Sunday, December 14, 2008

Deflation Keeps Credit Tight, Treasurys Popular

With deflation still a possibility, credit markets have a hard time loosening up


Investors know the future will bring either inflation or deflation, but they can't decide which. So they're erring on the side of a worst case scenario, keeping the credit markets in a stranglehold and Treasury notes extremely popular.

Despite a moderate rise in the stock market Friday, the yield on the two-year Treasury note hit another record low, falling to about 0.76 percent for the first time since the note has been issued.

Adding fuel to the argument that the economy is headed for deflation, the Labor Department said its Producer Price Index, which tracks costs of goods before they reach consumers, fell 2.2 percent last month -- more than anticipated -- as gasoline and other energy prices retreated.

Government debt becomes more attractive in weak, deflationary economies not only because the assets are safe, but also because the returns are in fixed dollar amounts -- so when deflation occurs, they actually rise in value. This reduces the incentive, to some extent, to buy riskier, higher-yielding assets like junk bonds.

"The main driver of the credit markets, at one level, is inflation versus deflation," said Jack A. Ablin, chief investment officer at Harris Private Bank. When there's inflation, Treasurys become less attractive and investors look for assets that will offer higher returns.

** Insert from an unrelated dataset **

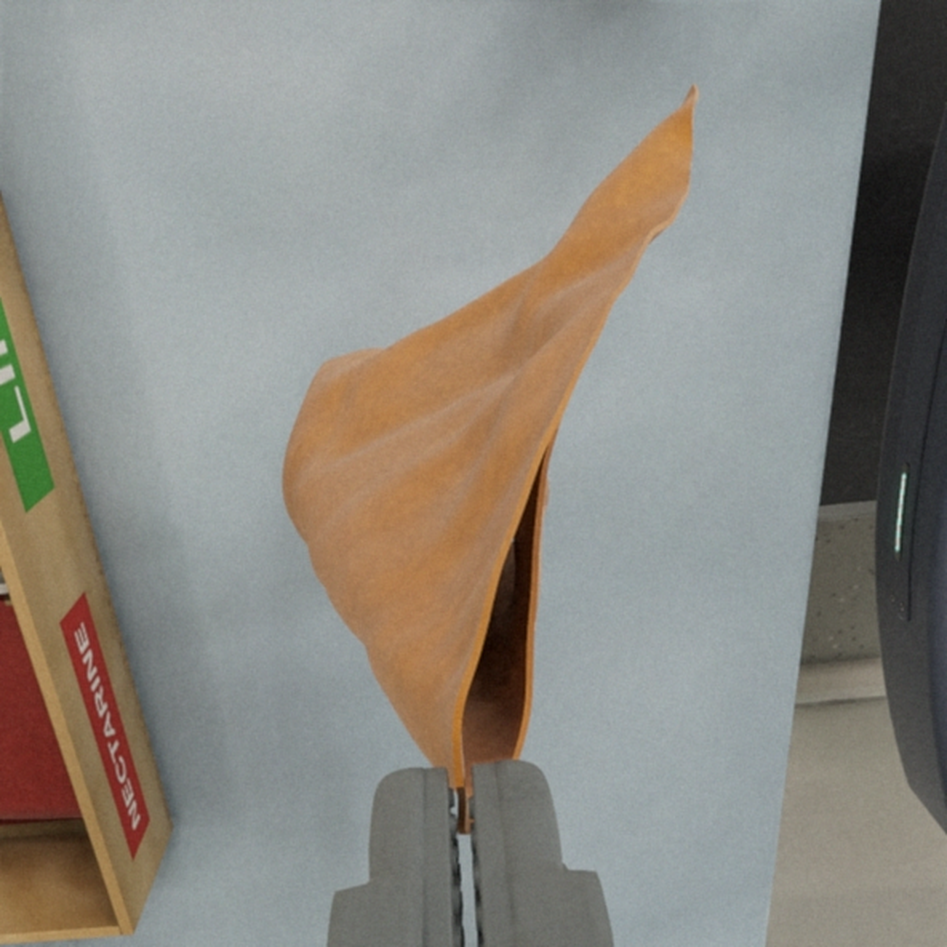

The outlook for prices is murky right now, keeping investor demand for safety high and hurtling rates on riskier debt higher and higher. The government's huge issuances of debt should cause inflation, but a steep, prolonged recession would be deflationary. It's a quandary that's paralyzing investors.

"Are we really going to get significant deflation? If we are, it has one set of implications, and if we're not, it has an opposite set of conclusions. It's kind of a binary environment right now," said Jay Mueller, portfolio manager, Wells Fargo Advantage Funds.

"If we have severe deflation, Treasurys are going to continue to be the preferred place to be," Mueller said. However, "it's hard to make these determinations because we don't have much track record to go on."

The last sustained period of deflation in the United States was during the Great Depression. The benchmark 10-year Treasury note's yield, at 2.58 percent on Friday, isn't that far off the yield on similar debt in the 1930s -- a little over 2.1 percent, according to Global Financial Data in Los Angeles. (Later, in 1945, yields fell as low as 1.55 percent.)

But the 10-year note's yield could have a lot farther to fall if Japan is any indication.

After Japan's stock and real estate bubble burst in the late 1980s, the nation went into a very long slump, and yields on the Japanese government's 10-year note in 2003 fell as low as 0.46 percent, according to Mueller.

"Japan has had 10 years of deflation at this point. I doubt that it's in the cards for us, but it does show how low yields can go in a deflationary environment," Mueller said.

Yields on longer-dated Treasurys continued to hover near their recent historic lows. The 10-year note rose 8/32 to 110 6/32 and its yield fell to 2.58 percent from 2.66 percent. The 30-year bond rose 16/32 to 128 1/32 and its yield fell to 3.05 percent from 3.08 percent.

The three-month Treasury bill's yield was 0.04 percent, up from 0.01 percent but still indicating high levels of demand for safe, short-term assets. The discount rate was 0.02 percent.

As investors swarm to government debt, they are also starting to snap up mortgage-backed securities -- which is helping actual mortgage rates fall -- and some are buying high-grade corporate debt again.

But speculative grade, or junk, bonds are seeing demand tumble even further.

"One of the things I'm a little worried about with high yields is it's a self-sustaining situation," Ablin said. A company's ability to get new funding is reliant on their rating, and their rating is reliant on their financial health. There's a worry, Ablin said, that the junk bond market "collapses on itself."

Over the past month, bonds for investment-grade companies have gained more than 4 percent, according to the iShares Investment Grade Bond Fund, but junk bonds have fallen more than 11 percent, according to the Lehman High Yield Bond Exchange Traded Fund.

And when prices fall, rates rise, making it more expensive for the companies to issue debt. Standard & Poor's said Friday that speculative-grade rates, as compared to Treasury rates, broke through records Thursday, surpassing 17 percentage points.

About half of all rated companies have a junk rating.